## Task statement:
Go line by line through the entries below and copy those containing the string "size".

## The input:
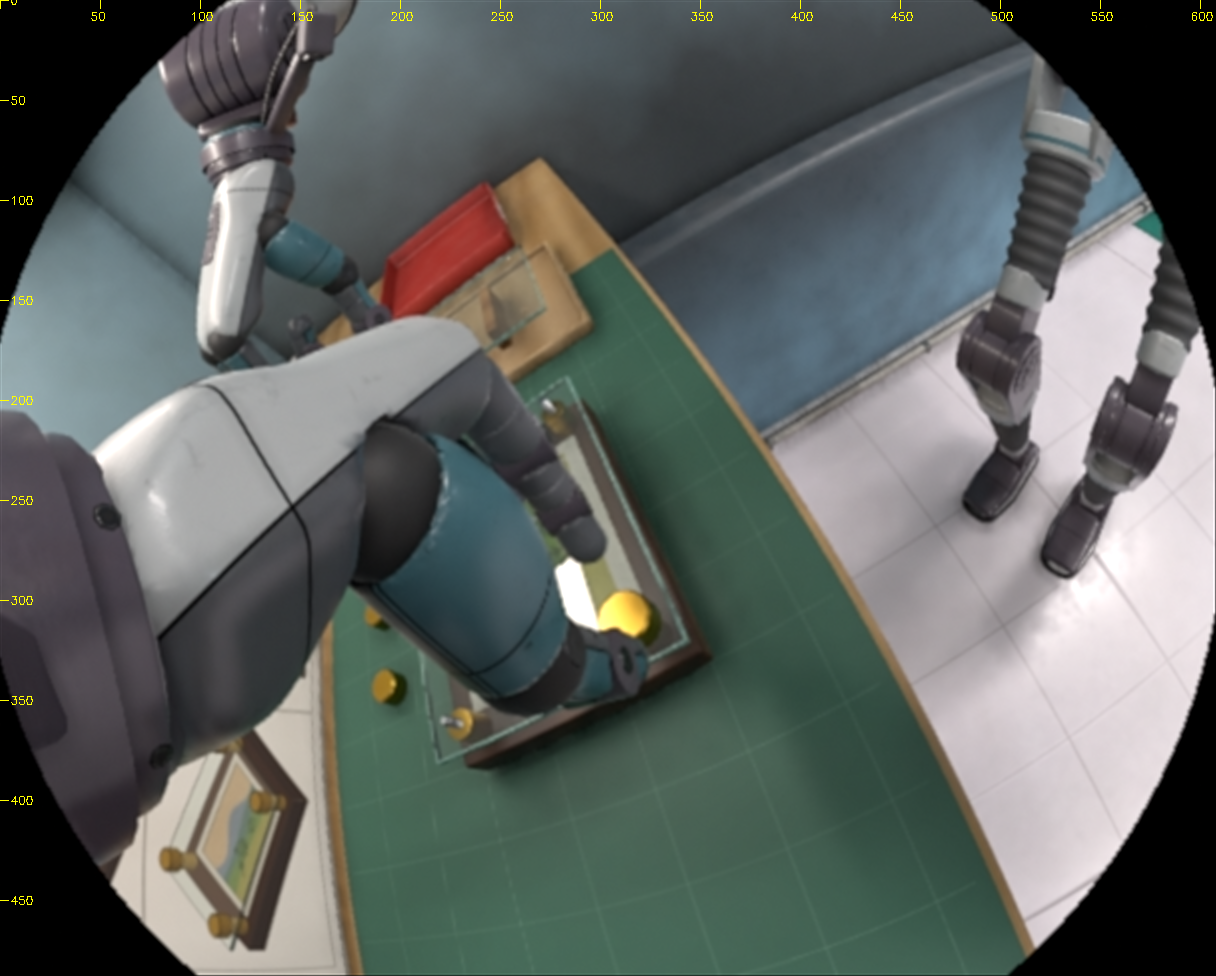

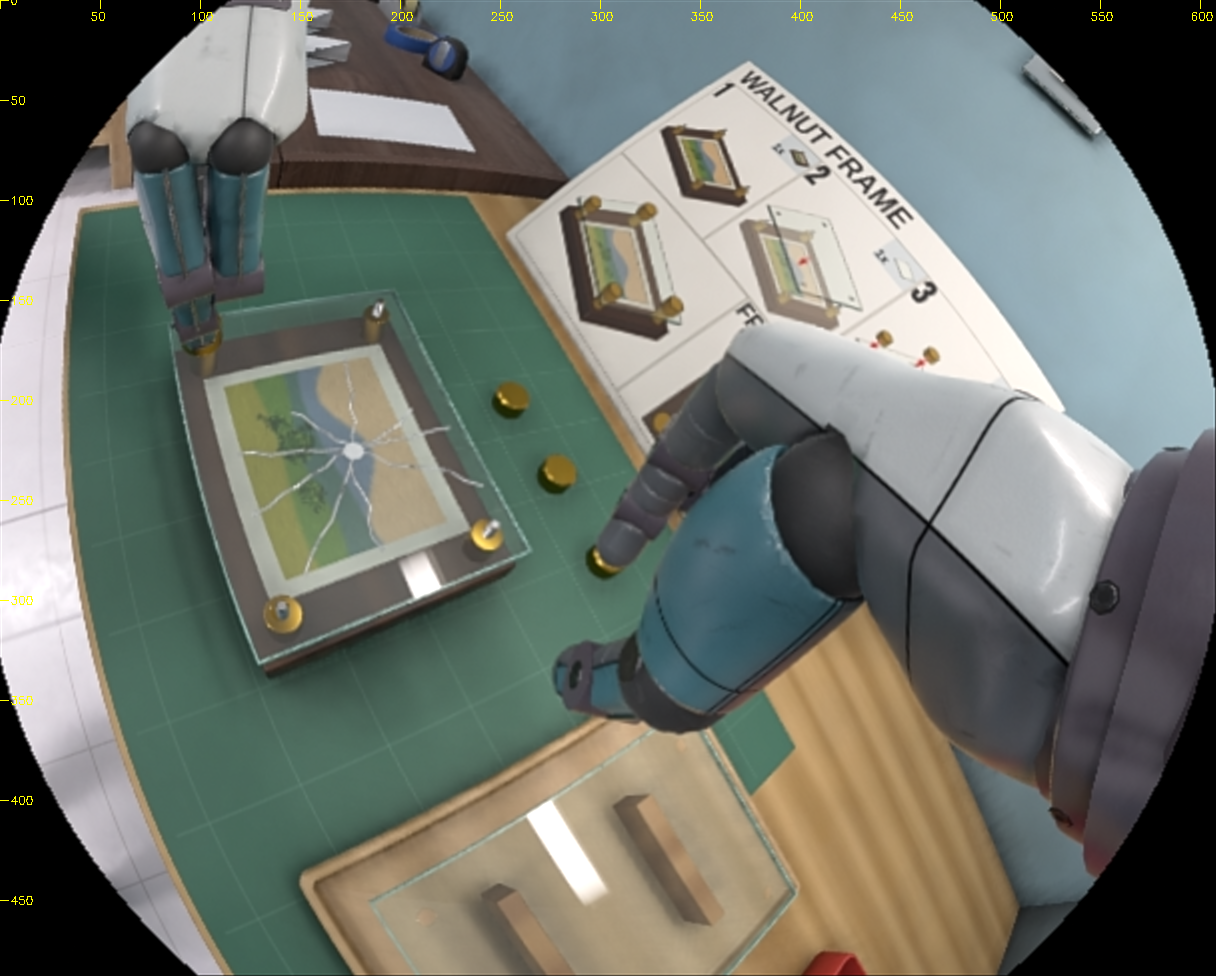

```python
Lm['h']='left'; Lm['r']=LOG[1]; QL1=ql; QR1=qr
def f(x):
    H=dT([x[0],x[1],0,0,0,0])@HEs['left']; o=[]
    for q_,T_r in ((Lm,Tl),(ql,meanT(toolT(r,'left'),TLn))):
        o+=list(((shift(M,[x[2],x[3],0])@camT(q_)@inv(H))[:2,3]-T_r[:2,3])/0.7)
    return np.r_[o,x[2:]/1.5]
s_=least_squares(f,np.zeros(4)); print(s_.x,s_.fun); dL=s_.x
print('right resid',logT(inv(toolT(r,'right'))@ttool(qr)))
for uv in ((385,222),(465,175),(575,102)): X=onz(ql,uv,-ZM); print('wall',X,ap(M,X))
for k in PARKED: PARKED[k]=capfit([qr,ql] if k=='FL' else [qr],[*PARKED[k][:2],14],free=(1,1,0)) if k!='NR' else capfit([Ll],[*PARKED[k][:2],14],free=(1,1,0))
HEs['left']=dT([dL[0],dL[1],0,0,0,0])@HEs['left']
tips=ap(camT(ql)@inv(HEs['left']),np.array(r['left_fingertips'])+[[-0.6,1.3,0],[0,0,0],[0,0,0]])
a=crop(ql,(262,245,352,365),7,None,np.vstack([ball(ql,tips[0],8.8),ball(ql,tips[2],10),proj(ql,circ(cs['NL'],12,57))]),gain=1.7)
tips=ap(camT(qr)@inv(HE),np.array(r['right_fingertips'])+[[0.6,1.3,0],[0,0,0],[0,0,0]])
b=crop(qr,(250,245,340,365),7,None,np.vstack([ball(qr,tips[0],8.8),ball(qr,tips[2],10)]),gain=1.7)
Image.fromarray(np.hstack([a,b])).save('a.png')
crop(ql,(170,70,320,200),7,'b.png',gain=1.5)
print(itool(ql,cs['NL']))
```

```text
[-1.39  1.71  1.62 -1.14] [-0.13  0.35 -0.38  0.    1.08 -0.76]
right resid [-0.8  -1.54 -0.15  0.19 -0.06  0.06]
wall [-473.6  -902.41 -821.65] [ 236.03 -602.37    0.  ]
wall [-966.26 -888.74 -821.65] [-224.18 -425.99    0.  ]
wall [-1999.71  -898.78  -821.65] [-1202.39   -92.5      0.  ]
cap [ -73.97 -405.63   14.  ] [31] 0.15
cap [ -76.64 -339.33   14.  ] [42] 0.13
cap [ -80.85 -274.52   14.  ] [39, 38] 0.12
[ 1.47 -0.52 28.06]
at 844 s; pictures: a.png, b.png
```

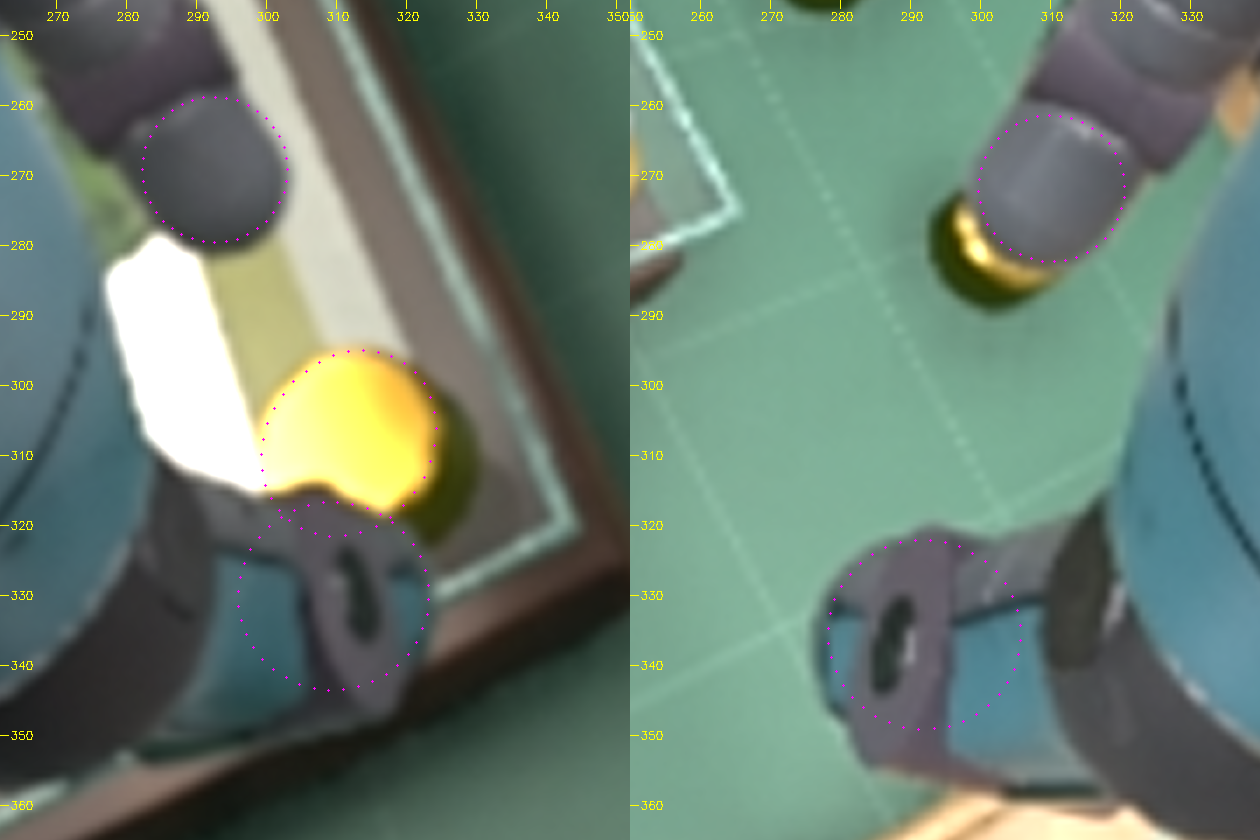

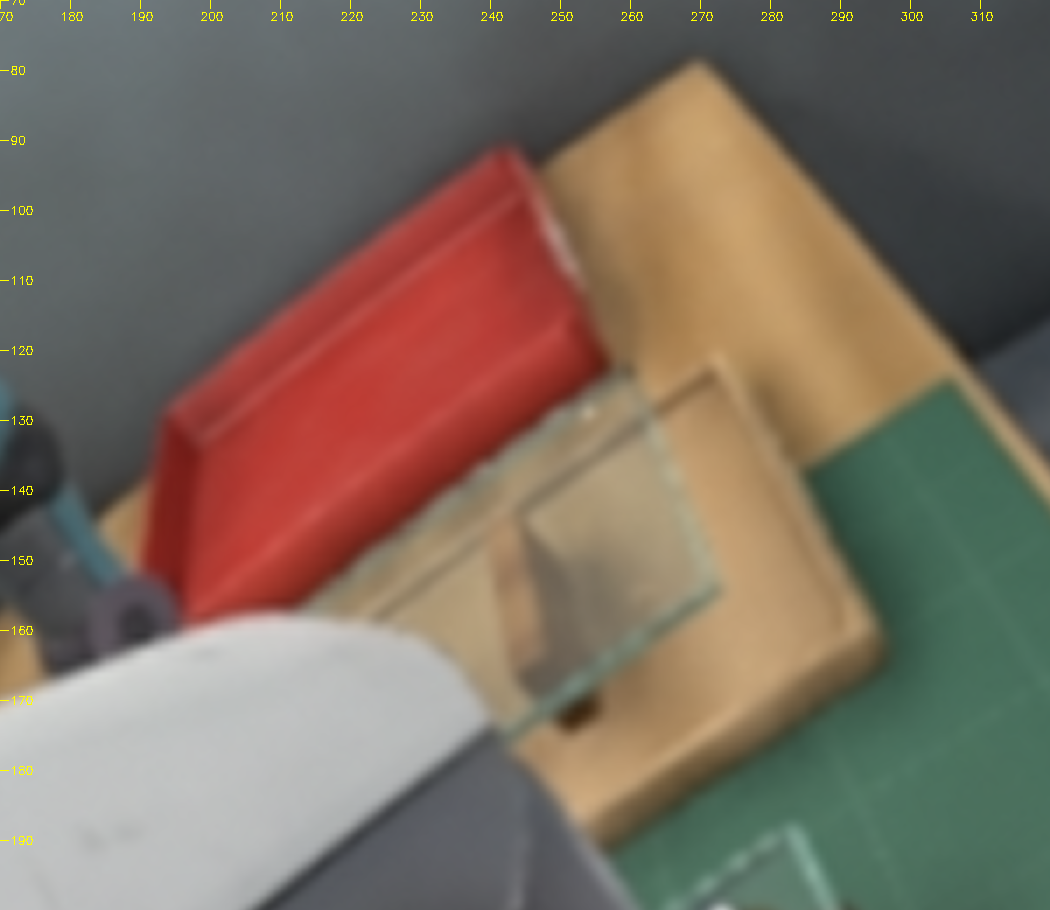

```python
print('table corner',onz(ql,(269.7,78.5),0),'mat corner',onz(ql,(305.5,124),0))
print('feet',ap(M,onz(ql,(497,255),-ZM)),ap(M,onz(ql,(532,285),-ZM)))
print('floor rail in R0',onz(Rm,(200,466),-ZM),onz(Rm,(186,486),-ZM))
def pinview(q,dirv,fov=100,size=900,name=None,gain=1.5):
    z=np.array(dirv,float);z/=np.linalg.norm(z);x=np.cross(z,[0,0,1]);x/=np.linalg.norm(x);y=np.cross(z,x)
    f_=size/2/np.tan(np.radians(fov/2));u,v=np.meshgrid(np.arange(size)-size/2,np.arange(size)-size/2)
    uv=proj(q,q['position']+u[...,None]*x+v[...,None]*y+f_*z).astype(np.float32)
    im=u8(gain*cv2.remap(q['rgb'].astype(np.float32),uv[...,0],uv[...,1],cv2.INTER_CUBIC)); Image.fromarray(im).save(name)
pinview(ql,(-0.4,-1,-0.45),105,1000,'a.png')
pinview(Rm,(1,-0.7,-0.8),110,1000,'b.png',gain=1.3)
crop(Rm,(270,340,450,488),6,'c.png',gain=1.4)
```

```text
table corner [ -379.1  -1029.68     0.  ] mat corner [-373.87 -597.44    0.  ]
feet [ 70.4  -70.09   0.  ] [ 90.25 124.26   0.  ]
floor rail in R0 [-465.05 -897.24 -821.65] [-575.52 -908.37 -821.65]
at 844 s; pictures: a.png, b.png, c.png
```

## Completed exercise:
def pinview(q,dirv,fov=100,size=900,name=None,gain=1.5):
    f_=size/2/np.tan(np.radians(fov/2));u,v=np.meshgrid(np.arange(size)-size/2,np.arange(size)-size/2)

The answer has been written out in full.